Jeffrey Gundlach—DoubleLine Capital, CIO and CEO

Avoid U.S. stocks and corporate debt, and steer clear of long-term Treasuries as rates are likely to resume rising amid swelling U.S. deficits. Best bets are high-quality, low-duration, low-volatility bond funds. “This is a capital preservation environment,” Gundlach said in a Dec. 17 interview on CNBC. “Unsexy as this sounds, a short-term, high-quality bond portfolio is probably the best way to go as you head into 2019.”

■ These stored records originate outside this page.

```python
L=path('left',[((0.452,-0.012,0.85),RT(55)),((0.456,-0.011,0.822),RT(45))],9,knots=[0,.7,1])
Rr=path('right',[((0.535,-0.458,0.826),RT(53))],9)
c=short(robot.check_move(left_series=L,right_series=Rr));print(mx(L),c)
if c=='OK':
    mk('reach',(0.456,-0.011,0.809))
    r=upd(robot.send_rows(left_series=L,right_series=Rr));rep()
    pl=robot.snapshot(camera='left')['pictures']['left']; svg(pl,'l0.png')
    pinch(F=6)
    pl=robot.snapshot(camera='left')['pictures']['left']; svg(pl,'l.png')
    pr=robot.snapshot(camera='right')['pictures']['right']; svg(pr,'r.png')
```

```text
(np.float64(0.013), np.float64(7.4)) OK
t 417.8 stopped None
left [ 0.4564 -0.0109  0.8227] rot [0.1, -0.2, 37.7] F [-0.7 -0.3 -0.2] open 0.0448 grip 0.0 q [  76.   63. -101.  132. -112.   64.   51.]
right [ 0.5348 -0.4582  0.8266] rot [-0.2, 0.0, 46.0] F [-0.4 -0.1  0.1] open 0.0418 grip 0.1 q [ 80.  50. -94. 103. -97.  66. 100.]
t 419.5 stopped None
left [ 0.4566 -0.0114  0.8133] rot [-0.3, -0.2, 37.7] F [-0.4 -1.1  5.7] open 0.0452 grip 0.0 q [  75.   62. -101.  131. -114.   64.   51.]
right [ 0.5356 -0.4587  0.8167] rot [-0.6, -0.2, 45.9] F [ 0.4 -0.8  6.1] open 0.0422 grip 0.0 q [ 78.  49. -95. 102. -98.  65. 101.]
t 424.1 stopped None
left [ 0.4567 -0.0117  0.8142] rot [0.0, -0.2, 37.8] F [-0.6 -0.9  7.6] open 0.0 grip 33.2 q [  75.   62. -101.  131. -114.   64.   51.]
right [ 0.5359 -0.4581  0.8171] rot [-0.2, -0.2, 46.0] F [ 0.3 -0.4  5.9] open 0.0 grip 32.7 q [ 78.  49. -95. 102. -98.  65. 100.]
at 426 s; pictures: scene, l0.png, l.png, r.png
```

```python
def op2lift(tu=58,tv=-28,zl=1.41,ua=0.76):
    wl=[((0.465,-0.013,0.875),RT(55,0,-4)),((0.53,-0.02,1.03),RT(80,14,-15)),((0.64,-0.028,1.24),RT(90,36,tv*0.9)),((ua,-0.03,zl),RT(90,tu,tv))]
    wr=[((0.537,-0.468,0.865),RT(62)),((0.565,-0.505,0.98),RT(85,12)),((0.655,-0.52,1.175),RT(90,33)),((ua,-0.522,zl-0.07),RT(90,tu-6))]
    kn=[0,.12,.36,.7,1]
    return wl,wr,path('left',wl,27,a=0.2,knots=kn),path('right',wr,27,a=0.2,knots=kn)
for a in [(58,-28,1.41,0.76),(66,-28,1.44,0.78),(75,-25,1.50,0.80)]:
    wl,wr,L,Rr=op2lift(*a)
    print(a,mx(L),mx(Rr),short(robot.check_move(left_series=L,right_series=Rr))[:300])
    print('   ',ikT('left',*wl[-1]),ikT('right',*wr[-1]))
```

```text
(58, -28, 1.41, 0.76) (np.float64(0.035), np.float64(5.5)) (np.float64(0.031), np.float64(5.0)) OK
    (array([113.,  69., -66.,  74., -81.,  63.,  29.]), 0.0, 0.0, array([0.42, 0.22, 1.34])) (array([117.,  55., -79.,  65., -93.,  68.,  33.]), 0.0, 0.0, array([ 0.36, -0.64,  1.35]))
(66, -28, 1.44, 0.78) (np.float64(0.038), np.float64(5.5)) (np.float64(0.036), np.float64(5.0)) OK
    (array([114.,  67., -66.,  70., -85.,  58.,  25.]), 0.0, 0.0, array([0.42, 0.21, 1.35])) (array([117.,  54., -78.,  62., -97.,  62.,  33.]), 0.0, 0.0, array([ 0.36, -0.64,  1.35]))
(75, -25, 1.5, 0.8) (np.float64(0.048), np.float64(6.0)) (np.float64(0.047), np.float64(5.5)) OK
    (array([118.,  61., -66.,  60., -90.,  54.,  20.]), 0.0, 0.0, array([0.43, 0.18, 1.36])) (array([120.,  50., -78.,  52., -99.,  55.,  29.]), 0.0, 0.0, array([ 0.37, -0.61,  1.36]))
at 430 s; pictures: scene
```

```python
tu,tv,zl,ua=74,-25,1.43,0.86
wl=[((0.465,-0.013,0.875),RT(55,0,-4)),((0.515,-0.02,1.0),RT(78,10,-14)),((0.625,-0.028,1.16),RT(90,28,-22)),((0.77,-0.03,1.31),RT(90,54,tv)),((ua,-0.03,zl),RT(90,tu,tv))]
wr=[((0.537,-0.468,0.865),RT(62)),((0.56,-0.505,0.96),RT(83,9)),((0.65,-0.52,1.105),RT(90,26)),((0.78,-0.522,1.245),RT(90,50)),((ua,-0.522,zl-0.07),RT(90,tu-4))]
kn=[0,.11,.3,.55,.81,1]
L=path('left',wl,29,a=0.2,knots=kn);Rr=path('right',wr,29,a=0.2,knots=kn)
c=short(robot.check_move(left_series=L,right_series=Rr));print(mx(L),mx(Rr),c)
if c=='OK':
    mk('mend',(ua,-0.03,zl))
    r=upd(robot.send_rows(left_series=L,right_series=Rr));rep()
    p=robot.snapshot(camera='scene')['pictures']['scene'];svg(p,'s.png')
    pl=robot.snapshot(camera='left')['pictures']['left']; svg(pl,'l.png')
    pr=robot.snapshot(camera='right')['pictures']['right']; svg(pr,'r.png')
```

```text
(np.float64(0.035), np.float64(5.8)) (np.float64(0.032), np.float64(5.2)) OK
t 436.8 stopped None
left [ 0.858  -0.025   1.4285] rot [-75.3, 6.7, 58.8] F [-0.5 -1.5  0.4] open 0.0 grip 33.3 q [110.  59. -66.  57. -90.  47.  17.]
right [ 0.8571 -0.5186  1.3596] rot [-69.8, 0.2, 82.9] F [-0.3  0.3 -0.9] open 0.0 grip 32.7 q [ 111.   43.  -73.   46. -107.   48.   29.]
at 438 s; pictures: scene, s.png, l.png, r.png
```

Richard Turnill—BlackRock Inc., global chief investment strategist

In equities, we like quality: cash flow, sustainable growth and clean balance sheets. The U.S. is a favored region, and we see emerging market equities offering improved compensation for risk. In fixed income, we add U.S. government debt as ballast against late-cycle risk-off events. We prefer short- to medium-term maturities. In a total portfolio context, steer away from areas with limited upside but hefty downside risk, such as European stocks. “We see a slowdown in global growth and corporate earnings in 2019 with the U.S. economy entering a late-cycle phase,” he said a Dec. 10 note to clients.


Bill Stromberg—T. Rowe Price Group Inc., CEO

U.S. stocks have had a good run. For the next 10 years, 5 percent to 7 percent annual returns would be reasonable. That is less than the 100-year average, but not terrible. Emerging market stocks are starting out a lot cheaper and have a higher dividend yield. You could get 8 percent to 10 percent returns over the next 10 years. If the U.S. dollar weakens you could get more as a U.S. investor, he said in a Dec. 5 interview.


Joseph Davis—Vanguard Group, chief global economist

Expect an economic slowdown but not a recession in the U.S or globally. U.S. growth will decelerate to about 2 percent. No material acceleration in inflation because we are unlikely to see higher wages pass through into higher core inflation. The outlook for U.S. equities over the next decade is in the 3 percent to 5 percent range, in stark contrast with the 10.6 percent annualized return generated over the last 30 years. From a U.S. investor’s perspective, the expected return outlook for non-U.S. equity markets is in the 6 percent to 8 percent range, he said in a Dec. 6 report.


Omar Aguilar—Charles Schwab Investment Management, CIO of equities and multi-asset strategies

Avoid or sell small-cap equities, high-yield bonds and securities with high debt relative to assets, and/or leveraged balanced sheets. Invest in securities that have sustainability in earnings growth and dividends, in sectors such as health care, consumer discretionary and regional banks. Emerging markets have upside given their attractive relative valuations and the prospect of a weaker dollar in the second half of the year. “Decelerating global economic growth, increased attention to trade-related development -- particularly with China -- tighter monetary policies, reduced liquidity, and a mean reversion toward historically average volatility levels are likely to set the tone for equity markets in 2019,” he said in a Dec. 21 email.